Magistrado Responsável:JORGE LANGWEG
Data da Resolução:09 de Dezembro de 2015
Emissor:Tribunal da Relação do Porto

Processo nº 888/14.8GBPRD.P1 Data do acórdão: 9 de Dezembro de 2015 Relator: Jorge M. Langweg Origem: Comarca do Porto Este Instância Local de Paredes | Secção Criminal Acordam os juízes da 2ª Secção Criminal do Tribunal da Relação do Porto Nos presentes autos acima identificados, em que figura como recorrente o arguido B….

I - RELATÓRIO1. Por sentença datada de 15 de Julho de 2015, o arguido B… foi condenado pela prática, em autoria material, sob a forma consumada, de um crime de violência doméstica (art. 152º, 1 b), do Código Penal) na pena de 2 (dois) anos e 6 (seis) meses de prisão, cuja execução foi suspensa por igual período, subordinada à condição do arguido se submeter a tratamento médico/psiquiátrico, a manter-se afastado da ofendida e ao acompanhamento por parte da Direção-Geral de Reinserção Social, sujeitando-se às diretrizes que pela mesma lhe venham a ser impostas.

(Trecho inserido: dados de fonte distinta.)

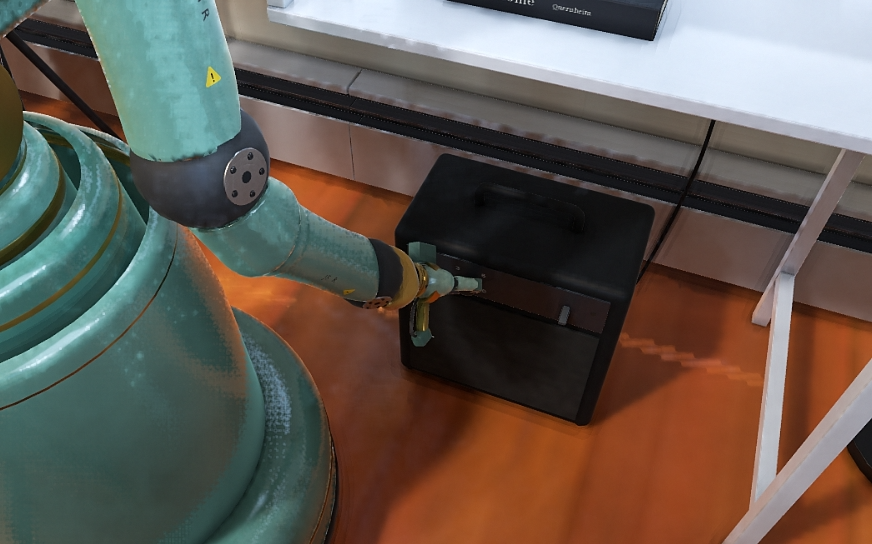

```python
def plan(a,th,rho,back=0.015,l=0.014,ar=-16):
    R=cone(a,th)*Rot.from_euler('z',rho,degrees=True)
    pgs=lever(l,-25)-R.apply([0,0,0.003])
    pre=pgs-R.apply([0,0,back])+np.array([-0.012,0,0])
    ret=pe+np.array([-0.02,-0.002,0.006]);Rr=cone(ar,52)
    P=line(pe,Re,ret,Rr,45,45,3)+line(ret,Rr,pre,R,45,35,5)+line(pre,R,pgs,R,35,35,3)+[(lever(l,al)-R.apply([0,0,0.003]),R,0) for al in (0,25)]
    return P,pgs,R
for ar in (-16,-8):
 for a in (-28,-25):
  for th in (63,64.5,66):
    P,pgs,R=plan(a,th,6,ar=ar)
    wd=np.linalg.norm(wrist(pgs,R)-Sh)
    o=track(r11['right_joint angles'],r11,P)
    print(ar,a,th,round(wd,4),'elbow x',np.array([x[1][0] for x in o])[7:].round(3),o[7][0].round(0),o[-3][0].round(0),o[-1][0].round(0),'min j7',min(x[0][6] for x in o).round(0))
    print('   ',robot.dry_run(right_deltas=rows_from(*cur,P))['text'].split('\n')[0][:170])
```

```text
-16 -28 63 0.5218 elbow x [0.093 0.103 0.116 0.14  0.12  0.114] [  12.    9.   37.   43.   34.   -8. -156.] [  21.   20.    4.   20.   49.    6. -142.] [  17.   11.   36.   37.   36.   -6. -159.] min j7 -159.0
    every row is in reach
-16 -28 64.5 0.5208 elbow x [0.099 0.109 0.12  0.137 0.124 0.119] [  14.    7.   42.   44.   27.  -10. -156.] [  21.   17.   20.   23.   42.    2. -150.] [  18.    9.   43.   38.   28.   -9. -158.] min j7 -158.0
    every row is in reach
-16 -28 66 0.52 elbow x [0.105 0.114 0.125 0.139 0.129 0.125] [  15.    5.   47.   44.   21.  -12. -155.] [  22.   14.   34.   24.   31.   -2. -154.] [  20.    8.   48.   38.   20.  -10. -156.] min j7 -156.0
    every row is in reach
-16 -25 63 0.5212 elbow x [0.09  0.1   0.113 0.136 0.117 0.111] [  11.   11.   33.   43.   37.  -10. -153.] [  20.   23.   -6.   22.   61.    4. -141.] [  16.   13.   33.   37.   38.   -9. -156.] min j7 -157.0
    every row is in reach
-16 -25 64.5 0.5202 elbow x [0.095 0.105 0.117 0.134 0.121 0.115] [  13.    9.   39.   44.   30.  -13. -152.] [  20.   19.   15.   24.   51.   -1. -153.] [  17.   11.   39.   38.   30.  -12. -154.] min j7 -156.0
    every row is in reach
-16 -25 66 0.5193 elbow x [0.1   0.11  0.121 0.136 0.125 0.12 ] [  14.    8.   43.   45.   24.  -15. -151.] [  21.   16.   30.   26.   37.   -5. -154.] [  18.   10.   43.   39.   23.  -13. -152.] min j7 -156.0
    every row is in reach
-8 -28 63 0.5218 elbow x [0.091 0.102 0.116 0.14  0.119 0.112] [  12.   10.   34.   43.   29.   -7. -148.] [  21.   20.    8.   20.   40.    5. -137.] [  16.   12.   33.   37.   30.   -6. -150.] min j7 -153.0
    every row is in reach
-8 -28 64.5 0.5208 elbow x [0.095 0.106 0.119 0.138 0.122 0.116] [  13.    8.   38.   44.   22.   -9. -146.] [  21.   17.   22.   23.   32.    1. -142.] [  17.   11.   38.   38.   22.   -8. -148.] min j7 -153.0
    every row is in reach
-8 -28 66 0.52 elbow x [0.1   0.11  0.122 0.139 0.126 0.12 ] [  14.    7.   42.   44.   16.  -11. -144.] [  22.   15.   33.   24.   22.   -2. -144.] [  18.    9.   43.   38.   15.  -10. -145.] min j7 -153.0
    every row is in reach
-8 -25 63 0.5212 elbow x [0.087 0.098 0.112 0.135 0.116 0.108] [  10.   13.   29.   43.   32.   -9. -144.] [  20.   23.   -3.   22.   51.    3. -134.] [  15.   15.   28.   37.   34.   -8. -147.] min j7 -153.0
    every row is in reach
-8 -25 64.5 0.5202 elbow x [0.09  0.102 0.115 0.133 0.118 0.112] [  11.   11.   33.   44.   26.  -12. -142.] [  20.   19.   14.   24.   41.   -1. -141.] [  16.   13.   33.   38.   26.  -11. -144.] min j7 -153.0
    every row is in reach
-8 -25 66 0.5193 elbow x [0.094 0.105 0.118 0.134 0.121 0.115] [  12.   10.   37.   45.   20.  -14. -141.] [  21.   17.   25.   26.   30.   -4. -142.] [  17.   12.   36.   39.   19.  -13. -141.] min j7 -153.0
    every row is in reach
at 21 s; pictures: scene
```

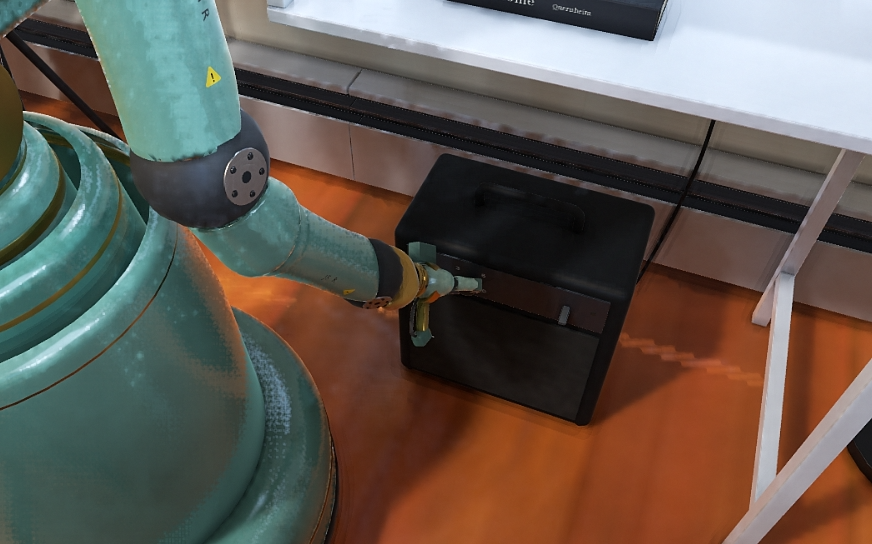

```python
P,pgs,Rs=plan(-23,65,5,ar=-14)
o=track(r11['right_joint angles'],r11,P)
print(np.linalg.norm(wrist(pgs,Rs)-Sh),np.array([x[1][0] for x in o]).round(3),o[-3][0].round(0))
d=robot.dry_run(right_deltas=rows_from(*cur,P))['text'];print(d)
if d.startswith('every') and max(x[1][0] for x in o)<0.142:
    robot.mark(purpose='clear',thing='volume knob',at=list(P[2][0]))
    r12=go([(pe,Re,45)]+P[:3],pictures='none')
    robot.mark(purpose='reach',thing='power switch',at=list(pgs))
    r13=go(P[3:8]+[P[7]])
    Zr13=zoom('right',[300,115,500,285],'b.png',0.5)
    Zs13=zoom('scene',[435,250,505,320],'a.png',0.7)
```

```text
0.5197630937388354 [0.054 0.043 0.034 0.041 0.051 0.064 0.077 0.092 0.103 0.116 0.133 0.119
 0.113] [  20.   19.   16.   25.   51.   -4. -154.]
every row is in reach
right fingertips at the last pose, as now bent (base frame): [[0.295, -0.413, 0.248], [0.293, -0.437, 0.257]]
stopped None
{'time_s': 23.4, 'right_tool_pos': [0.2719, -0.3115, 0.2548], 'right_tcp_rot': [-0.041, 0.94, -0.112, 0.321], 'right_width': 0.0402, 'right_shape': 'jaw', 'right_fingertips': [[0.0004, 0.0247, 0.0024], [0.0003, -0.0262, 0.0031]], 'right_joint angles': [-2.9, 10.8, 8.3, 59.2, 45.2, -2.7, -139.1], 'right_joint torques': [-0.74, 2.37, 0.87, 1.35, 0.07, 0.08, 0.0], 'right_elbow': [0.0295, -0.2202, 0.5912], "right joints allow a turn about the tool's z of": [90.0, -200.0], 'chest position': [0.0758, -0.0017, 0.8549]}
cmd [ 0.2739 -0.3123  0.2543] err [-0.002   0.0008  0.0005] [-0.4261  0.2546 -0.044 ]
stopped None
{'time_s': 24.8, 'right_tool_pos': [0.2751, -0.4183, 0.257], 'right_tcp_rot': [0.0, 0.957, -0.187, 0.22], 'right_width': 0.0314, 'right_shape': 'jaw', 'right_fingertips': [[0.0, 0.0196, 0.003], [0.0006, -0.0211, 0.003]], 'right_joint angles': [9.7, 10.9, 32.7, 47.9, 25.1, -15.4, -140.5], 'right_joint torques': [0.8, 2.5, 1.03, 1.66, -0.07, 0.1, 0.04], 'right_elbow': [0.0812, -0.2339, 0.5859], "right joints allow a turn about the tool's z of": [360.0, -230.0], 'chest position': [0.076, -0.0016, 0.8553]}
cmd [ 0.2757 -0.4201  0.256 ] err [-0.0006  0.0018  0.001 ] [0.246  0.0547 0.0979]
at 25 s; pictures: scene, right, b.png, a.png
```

2. Além disso, ainda foi condenado a indemnizar a ofendida, no montante de € 1.500,-- (mil e quinhentos euros). Acrescido de juros de mora, contados a partir da data da notificação do pedido de indemnização civil, até efetivo e integral pagamento.

3. Inconformado com a decisão condenatória, o arguido interpôs recurso da sentença, suscitando, formalmente: 6.

  1. Nulidade da sentença, por erro notório na apreciação da prova; b) Violação da presunção de inocência; c) Violação do princípio «non bis in idem»; d) Erros em matéria de direito: a. Excessividade da pena concreta, considerando ajustada a pena de um ano de prisão, suspensa na sua execução: i. Por falta de atenuação especial da pena –por provocação injusta da vítima e ofensa imerecida (artigo 72º, 2, b), do Código Penal); ii. Por falta de valoração de fatores atenuantes da pena, referentes ao arguido: 1. Bom comportamento posterior à prática do crime; 2. Inserção familiar harmoniosa e equilibrada; 3. Inserção social adequada, possuindo uma imagem positiva, associada aos seus hábitos de trabalho e relacionamento cordial; 4. Manifesta disposição para se manter afastado da ofendida e prosseguir tratamento psiquiátrico; iii. Uma vez que os seus antecedentes criminais são antigos; e iv. Tendo em conta as circunstâncias da prática do crime: - em que o ofendido insultou o arguido e empunhou uma garrafa de cerveja partida; - o arguido se encontrava algo alcoolizado e a ser agarrado; 7. O Ministério Público apresentou resposta, fundamentada, pugnando pela improcedência do recurso.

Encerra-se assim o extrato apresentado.